- Born: 1910 Okolona, Mississippi, U.S.
- Died: 1985 (aged 74–75)
- Education: Boston University (B.A.); Smith College (MSW); University of London (PhD, 1961);
- Father: Wallace A. Battle

= Marie Battle Singer =

First black UK psychoanalyst

Marie Battle Singer (1910–1985) was an American-British psychotherapist, and the United Kingdom's first Black psychoanalyst.

She was born in 1910 into a family of educators in Okolona, Mississippi. Her father was Wallace A. Battle, founder of the Okolona Industrial School. The Okolona Industrial School and Battle himself were the targets of racist harassment and violence in the 1920s, culminating in the murder of one of the school's teachers; the family fled North in the late 1920s. Marie earned a bachelor's degree in English literature at Boston University, then joined her family in New York City, where she led a youth program at a Black YWCA chapter, among other jobs. Racism limited her employment opportunities. She was briefly married, changing her last name to Wills.

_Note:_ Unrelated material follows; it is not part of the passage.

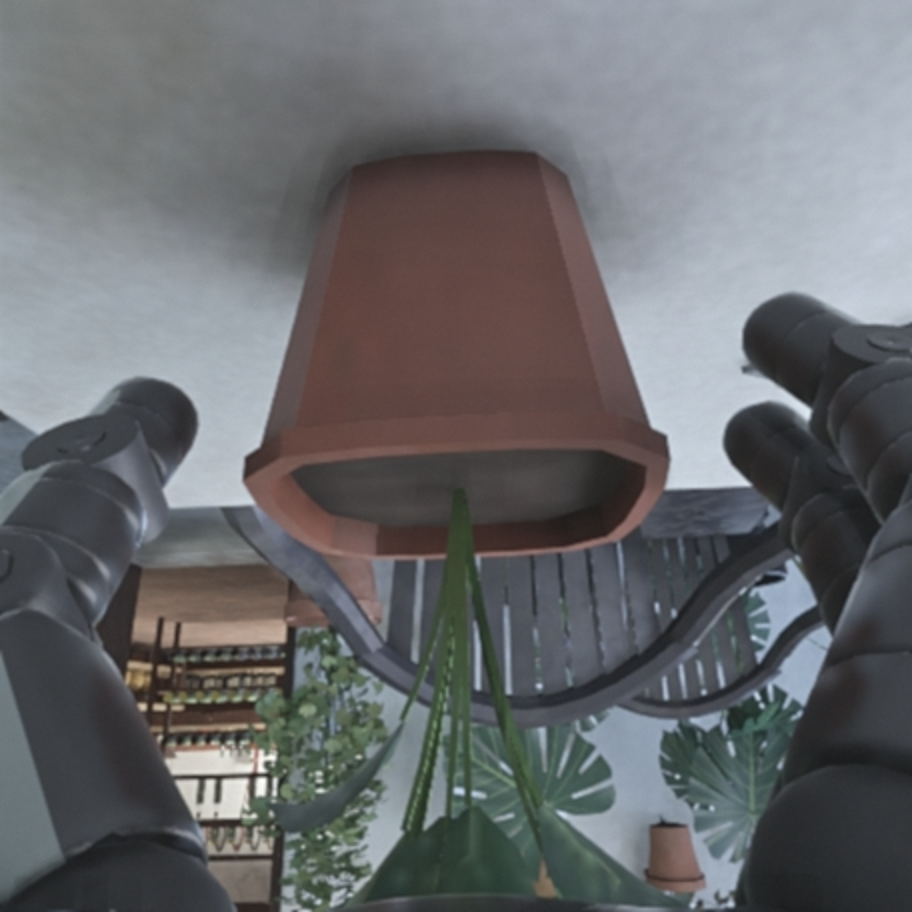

She completed a master's degree in social work at Smith College, then, in 1948, took a job with the International Refugee Organization in Germany, where she helped to administer programs for refugee children. In Europe she found a sense of freedom that she hadn't experienced in the United States. In Germany she became aware of the work of Anna Freud, and in 1950 she moved to London to study at Freud's Hampstead Clinic, where she qualified in 1954 and worked as a therapist for several years. In the 1950s she also wrote a series of articles on adolescence for The Observer.

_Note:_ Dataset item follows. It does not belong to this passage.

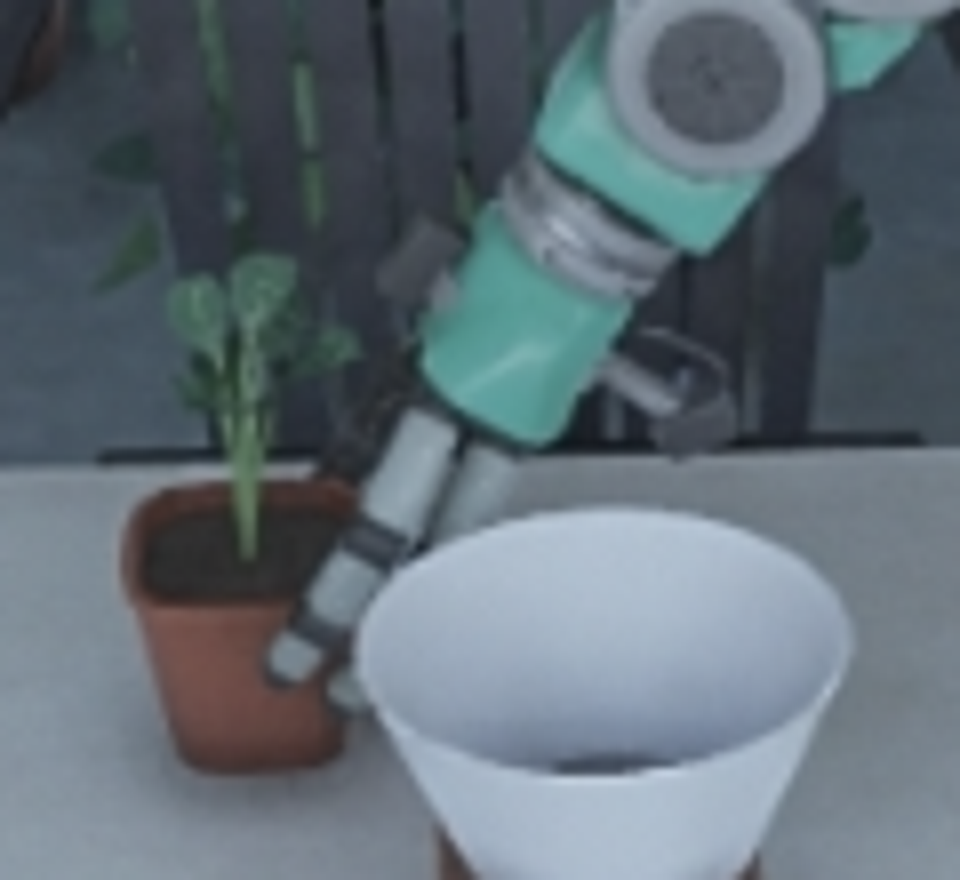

Through Karin Stephen, Singer socialized with the Bloomsbury Group, where she met her second husband, the poet and marine biologist Burns Singer. In 1959, the couple moved to Cambridge, where she was the only practising child psychotherapist at the time. She completed a PhD at the University of London in 1961. In addition to treating patients (in private practice and at Middlesex Hospital's Department of Child Psychiatry), she was a Research Fellow at Clare Hall and taught in Cambridge's Experimental Psychology department. She also conducted seminars for doctors in the Cambridge area, bringing new practitioners into psychiatry and psychoanalysis. Burns Singer died in 1964. After several years of declining health, Marie Battle Singer died in 1985. Clare Hall has a scholarship fund in her name.